Saturday, October 25, 2008

Fire, Fire

In my previous post I mentioned a memory of watching from my bedroom window as a house down the highway burned. I don't remember how old I was then, but I walked or rode my bike by that house countless times since it was where I would turn east if I were headed to my friend Jeff's house, and to my right if I were walking north to where my barber had his shop alongside his house. The barber himself was a big, heavy man, and he would eventually have a heart attack that forced me to find a new barber while he took some time off. For many years my haircut was easy: as short a crew cut as a person could get. I must have been an easy 15 minutes' work for him. There were two good things about those haircuts: the hot lather on the back of my neck that was removed by a straight razor, and the post-haircut scalp massage.

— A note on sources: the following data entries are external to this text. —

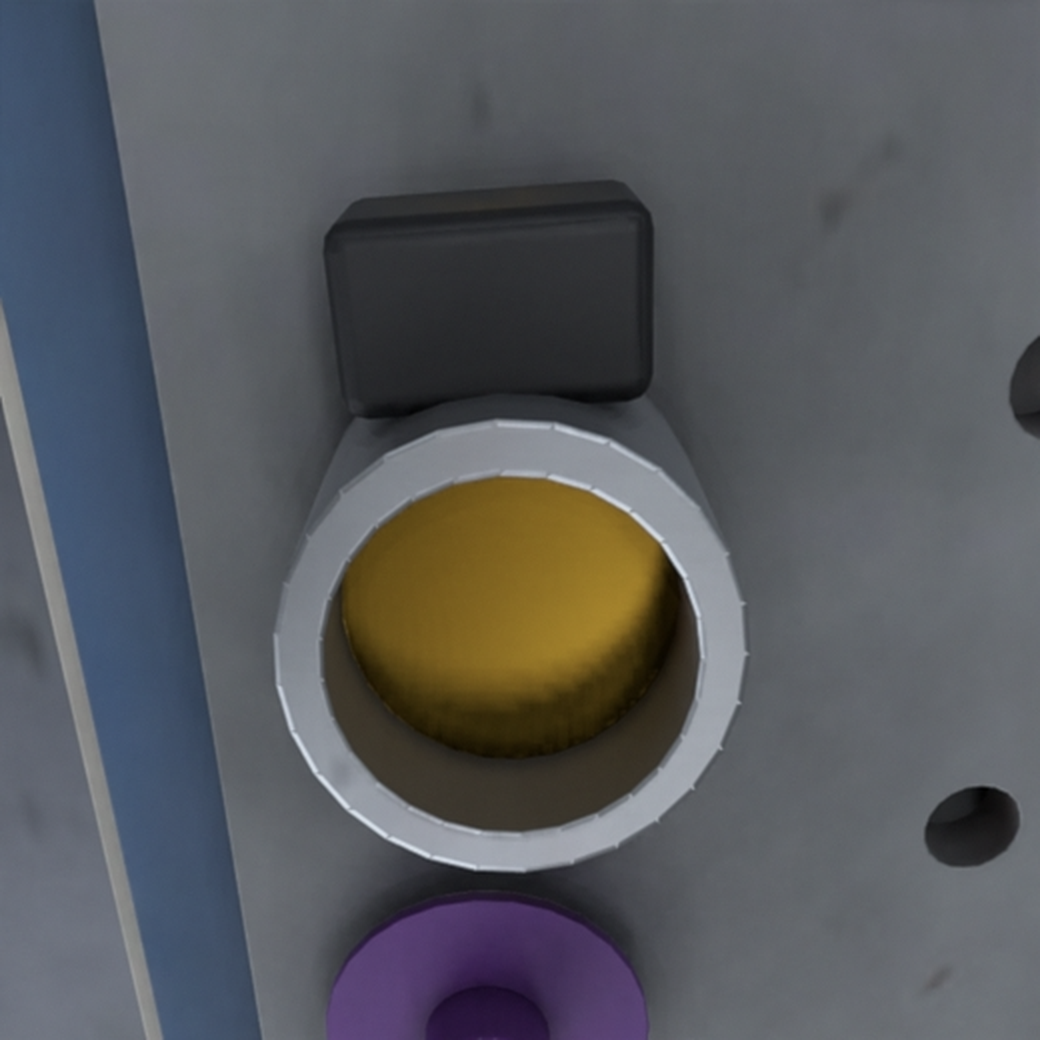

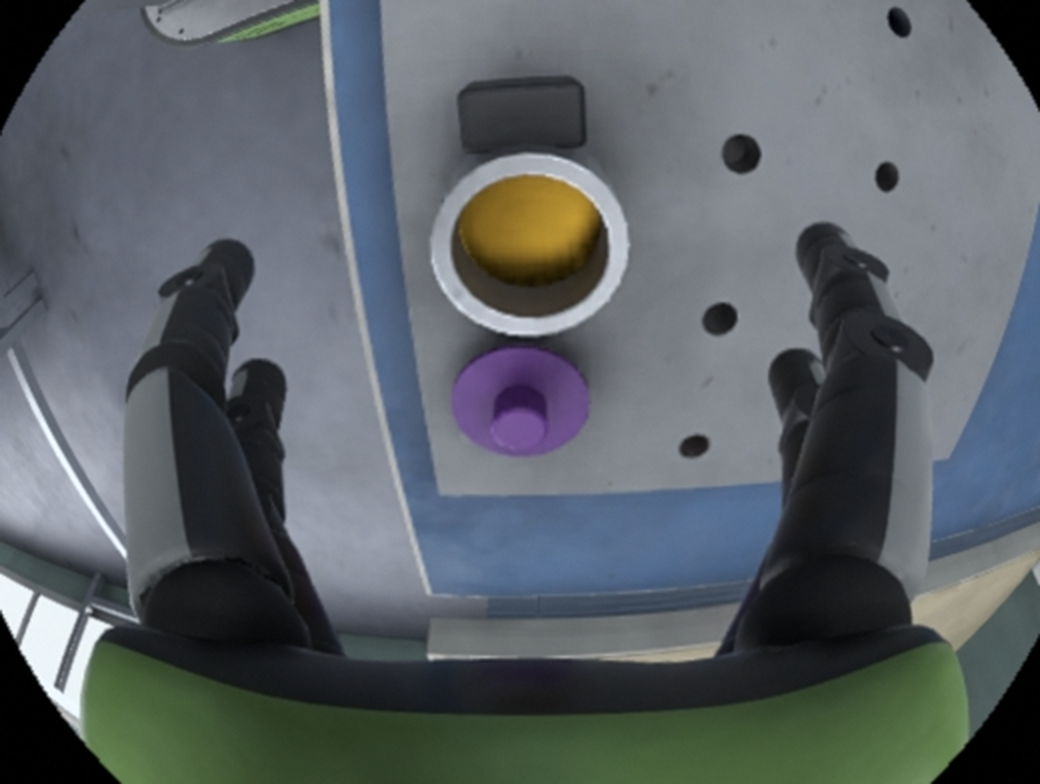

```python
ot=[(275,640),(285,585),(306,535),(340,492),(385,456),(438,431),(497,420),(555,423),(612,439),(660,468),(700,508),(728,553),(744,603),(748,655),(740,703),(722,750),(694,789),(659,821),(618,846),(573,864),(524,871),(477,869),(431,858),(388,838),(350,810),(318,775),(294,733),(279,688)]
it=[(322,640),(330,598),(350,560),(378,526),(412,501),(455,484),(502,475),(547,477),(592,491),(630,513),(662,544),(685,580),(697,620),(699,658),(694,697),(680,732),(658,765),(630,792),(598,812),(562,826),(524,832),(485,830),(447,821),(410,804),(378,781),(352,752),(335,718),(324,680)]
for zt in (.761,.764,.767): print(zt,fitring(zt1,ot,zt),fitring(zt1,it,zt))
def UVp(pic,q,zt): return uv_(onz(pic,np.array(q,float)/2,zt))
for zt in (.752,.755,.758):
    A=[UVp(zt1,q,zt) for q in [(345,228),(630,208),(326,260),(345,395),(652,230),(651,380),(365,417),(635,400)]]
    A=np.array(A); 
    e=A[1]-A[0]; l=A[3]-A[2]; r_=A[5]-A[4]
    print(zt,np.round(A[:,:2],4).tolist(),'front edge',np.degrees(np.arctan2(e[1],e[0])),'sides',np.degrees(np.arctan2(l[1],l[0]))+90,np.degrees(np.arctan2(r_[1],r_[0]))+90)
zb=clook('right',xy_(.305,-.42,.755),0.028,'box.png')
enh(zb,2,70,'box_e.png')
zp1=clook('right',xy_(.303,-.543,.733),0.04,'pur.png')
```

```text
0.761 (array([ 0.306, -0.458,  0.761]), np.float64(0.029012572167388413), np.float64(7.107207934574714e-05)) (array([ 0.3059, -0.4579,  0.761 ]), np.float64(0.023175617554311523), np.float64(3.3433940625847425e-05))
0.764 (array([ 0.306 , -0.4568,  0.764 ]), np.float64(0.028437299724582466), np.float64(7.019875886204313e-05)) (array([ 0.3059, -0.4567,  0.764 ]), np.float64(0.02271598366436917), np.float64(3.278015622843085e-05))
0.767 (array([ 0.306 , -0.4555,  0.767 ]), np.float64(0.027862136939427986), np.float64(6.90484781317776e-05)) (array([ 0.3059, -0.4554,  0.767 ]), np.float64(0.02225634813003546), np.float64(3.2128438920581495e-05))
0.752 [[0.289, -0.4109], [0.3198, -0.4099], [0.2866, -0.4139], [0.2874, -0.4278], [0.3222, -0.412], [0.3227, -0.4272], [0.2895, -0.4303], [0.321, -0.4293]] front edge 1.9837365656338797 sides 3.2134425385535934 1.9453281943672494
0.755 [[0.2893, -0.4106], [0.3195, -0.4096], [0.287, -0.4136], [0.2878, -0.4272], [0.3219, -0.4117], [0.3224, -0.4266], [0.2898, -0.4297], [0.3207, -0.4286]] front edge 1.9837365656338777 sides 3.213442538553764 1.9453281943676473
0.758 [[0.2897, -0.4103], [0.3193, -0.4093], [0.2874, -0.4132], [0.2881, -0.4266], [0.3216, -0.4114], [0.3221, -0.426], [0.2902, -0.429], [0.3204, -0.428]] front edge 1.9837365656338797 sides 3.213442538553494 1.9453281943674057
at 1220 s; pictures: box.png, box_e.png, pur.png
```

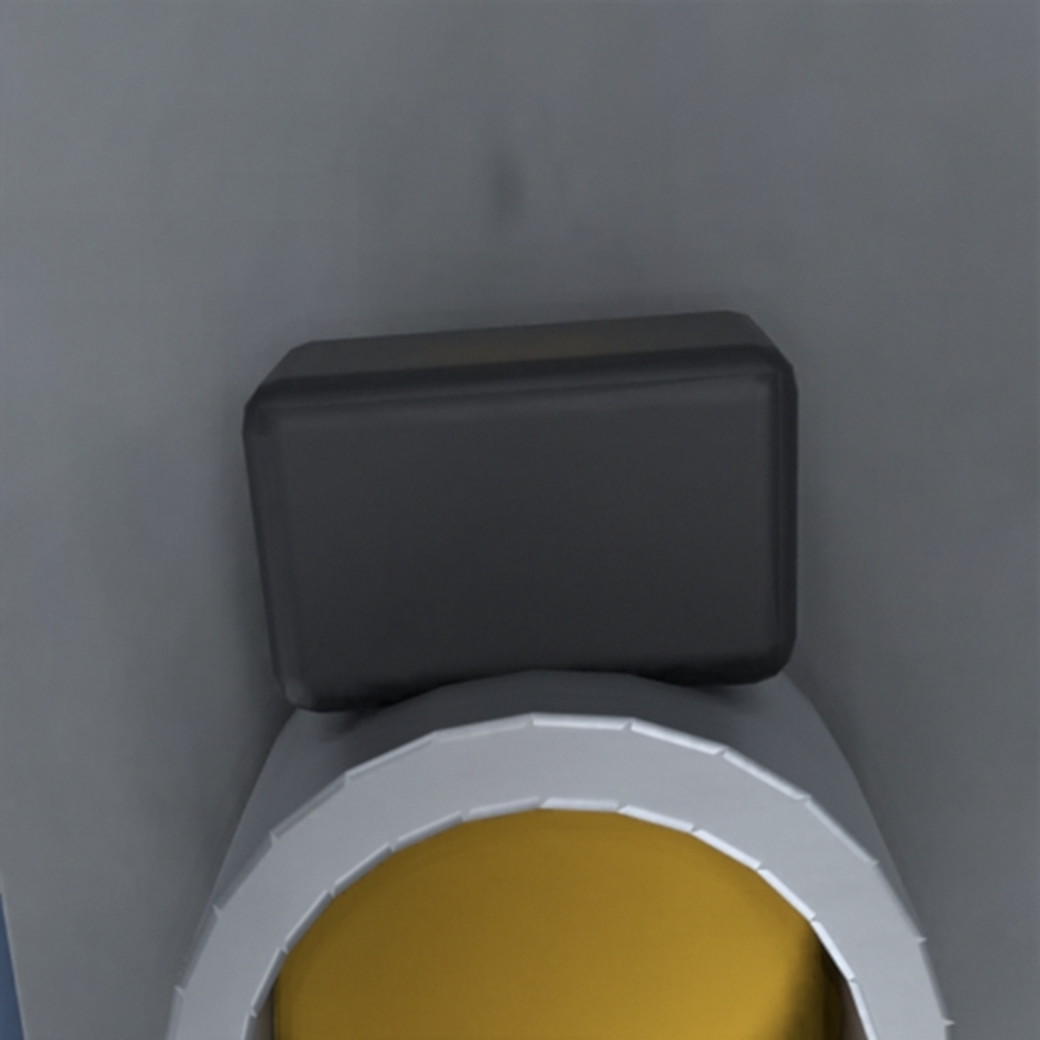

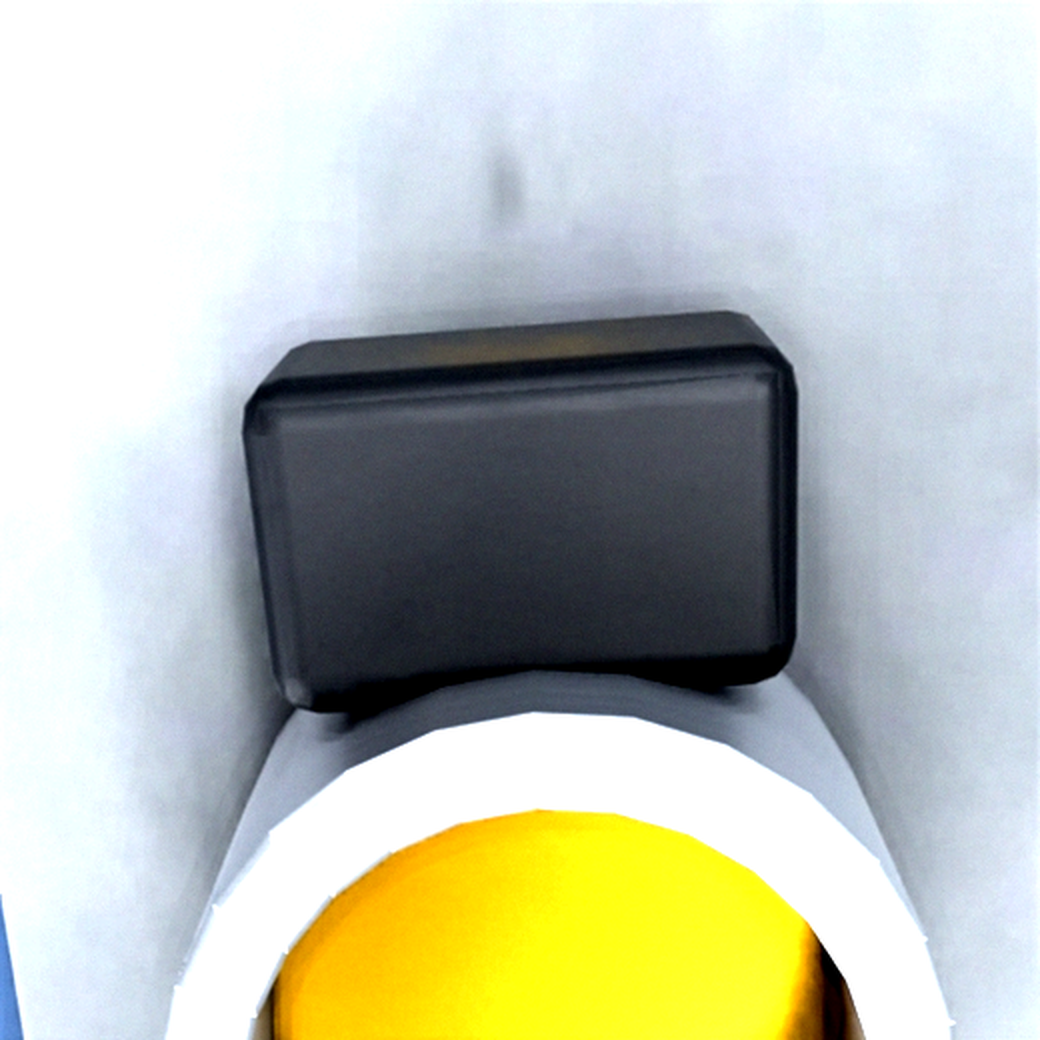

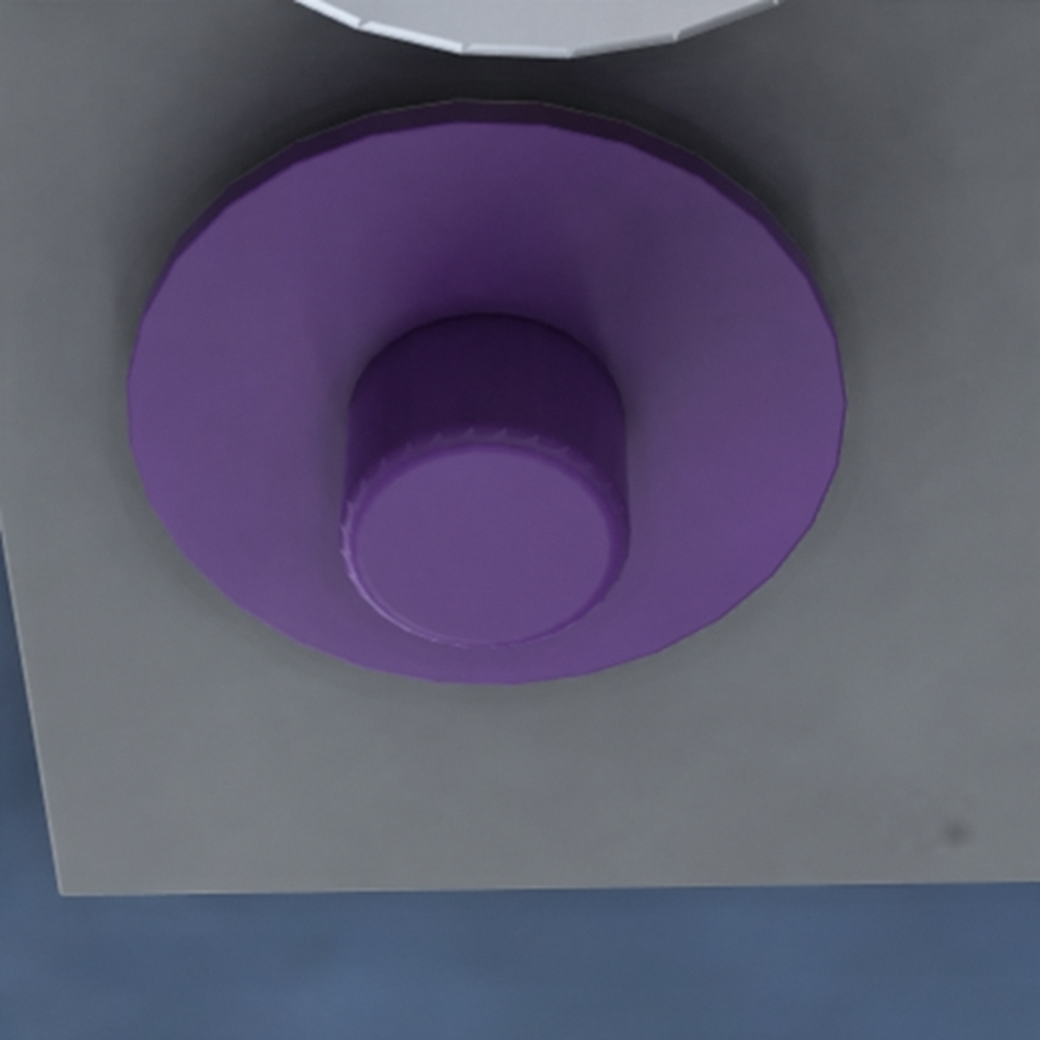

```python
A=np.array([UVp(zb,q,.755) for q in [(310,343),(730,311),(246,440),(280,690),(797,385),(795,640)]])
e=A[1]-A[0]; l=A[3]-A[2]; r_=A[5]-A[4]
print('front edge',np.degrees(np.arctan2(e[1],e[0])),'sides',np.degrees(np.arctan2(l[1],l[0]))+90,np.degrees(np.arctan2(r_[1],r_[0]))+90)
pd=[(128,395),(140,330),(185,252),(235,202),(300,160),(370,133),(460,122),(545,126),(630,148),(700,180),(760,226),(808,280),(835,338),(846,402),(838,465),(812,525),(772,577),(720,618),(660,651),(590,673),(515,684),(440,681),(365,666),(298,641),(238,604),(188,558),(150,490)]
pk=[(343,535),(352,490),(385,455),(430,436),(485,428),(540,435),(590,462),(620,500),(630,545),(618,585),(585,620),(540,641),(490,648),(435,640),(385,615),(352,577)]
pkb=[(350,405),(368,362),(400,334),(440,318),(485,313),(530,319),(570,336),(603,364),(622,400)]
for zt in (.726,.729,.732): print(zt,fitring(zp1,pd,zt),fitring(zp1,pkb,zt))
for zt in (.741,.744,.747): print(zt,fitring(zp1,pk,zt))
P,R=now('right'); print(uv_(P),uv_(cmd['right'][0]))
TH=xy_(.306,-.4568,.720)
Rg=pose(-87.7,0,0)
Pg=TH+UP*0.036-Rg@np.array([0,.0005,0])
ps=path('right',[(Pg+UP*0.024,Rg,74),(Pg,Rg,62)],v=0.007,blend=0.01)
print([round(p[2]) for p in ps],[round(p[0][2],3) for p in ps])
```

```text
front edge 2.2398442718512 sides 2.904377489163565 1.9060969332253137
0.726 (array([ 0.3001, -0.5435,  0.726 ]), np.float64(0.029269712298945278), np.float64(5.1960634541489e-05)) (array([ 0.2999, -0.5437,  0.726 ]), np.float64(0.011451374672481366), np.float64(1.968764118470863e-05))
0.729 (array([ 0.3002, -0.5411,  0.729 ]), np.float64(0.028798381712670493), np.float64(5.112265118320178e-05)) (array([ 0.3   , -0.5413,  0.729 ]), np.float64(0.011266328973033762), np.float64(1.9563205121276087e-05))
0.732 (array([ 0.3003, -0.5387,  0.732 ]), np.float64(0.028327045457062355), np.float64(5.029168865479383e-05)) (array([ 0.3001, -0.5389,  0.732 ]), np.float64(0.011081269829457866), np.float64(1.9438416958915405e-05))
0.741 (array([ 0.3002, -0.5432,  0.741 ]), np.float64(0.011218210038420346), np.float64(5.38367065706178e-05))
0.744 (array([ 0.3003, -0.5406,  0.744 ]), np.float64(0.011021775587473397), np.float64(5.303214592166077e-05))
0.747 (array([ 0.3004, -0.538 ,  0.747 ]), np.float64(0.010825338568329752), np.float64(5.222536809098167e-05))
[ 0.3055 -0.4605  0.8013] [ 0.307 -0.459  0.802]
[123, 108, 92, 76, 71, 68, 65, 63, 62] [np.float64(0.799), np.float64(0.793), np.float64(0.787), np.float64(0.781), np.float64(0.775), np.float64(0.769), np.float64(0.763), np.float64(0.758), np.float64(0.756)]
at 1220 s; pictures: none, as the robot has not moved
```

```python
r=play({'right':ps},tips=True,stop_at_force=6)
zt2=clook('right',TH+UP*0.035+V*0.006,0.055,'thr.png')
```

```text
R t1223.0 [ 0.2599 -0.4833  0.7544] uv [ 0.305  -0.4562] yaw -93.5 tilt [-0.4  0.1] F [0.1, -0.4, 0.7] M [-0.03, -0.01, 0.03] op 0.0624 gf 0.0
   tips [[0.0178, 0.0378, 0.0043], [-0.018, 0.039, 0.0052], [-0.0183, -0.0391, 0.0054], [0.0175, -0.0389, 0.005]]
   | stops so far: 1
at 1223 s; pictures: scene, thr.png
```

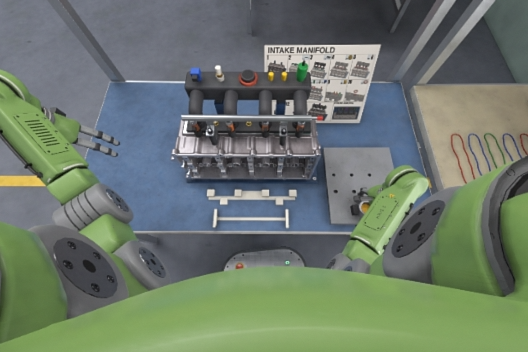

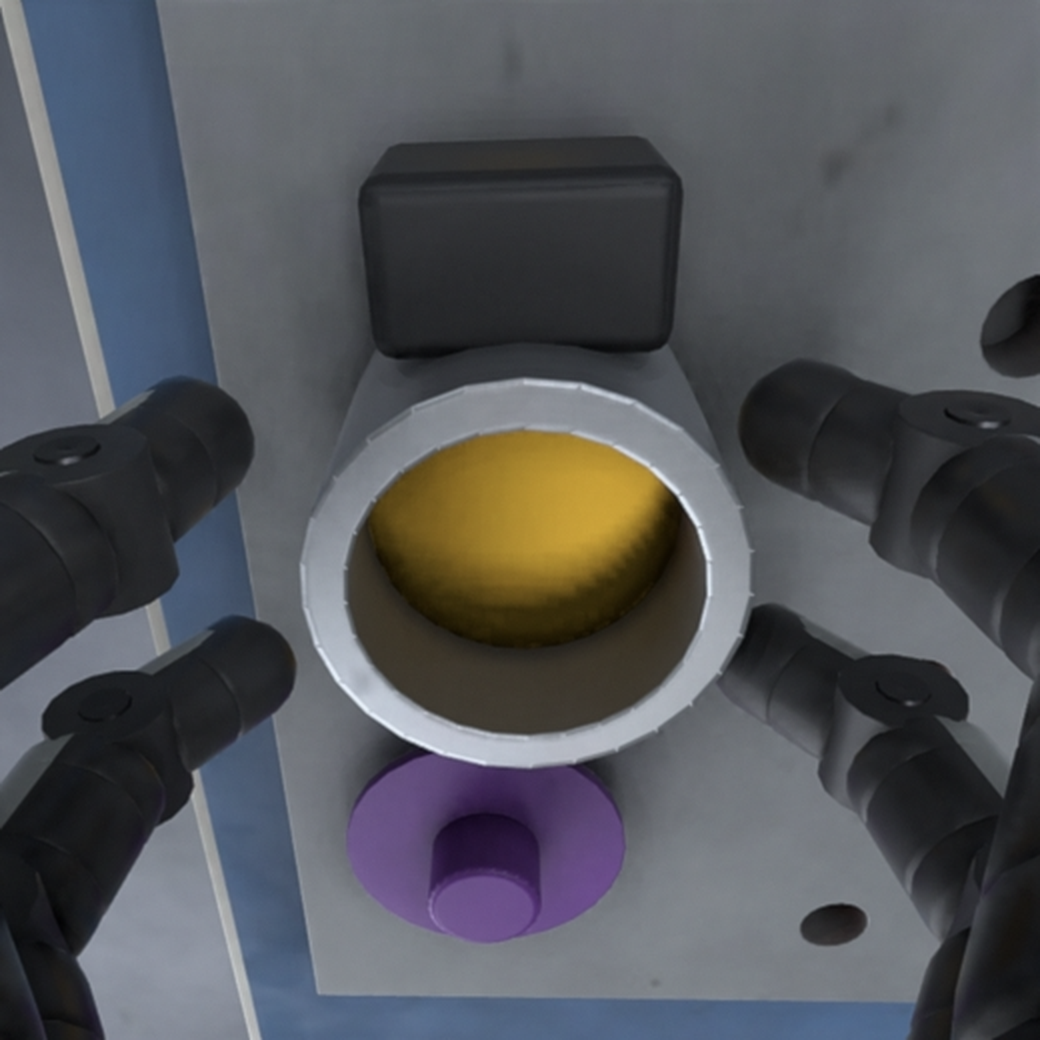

He recovered from his little heart-thing and resumed cutting hair about the time I started letting my hair grow out a bit (I must have been in 7th grade), and the day I went back to him he must not have noticed that my looks had changed, for he pretty much scalped me. "You want to cry?" my mother asked when I got home and showed her what had happened. "Yeah," I said, but since I was in 7th grade I knew I couldn't cry. "I don't blame you," she said.

But, the fire.

I watched the house burn from a mile or so away, and I recall smoke and fire trucks. Oddly enough, I also remember seeing someone walking away from the house, though I'm not sure how accurate this memory is given the distance between us. Nevertheless, I've kept that memory for decades, and many years ago came up with a poem that was based in part on that memory. It's not an especially good poem, but I'm putting it up here nonetheless.

First Fire

I was eight years old when the first fingers
of white smoke reached up from the farmhouse
roof. An old woman walked through the yard,
stopping at the highway before turning to see
a birth of yellow heat.
The house burned for two hours.
The woman never moved--just watched,
just let the commotion of people
sing around her.
I wondered why she had carried
nothing out, and I made a list
of my own treasures to save:
the Tonka truck;
Ernie Banks’ baseball card;
a model of the USS Missouri.
Thirty years later I know other reasons
for fire: success, anger, love.
The old woman must have known too,
must have seen the same things
and more
in the years it took her to walk
from that house to that highway.
So why look back?
I imagine her saying.
Everything burns.
What rises out of those ashes
will rise.

In this poem, there are only a couple elements of fact: I owned a never-completed model of the USS Missouri, and the fire itself. I was never a toy-truck person, so I never owned a Tonka truck; I would've killed for an Ernie Banks baseball card, but I never had one--though was was an fan of the Chicago Cubs, the team on which Banks played.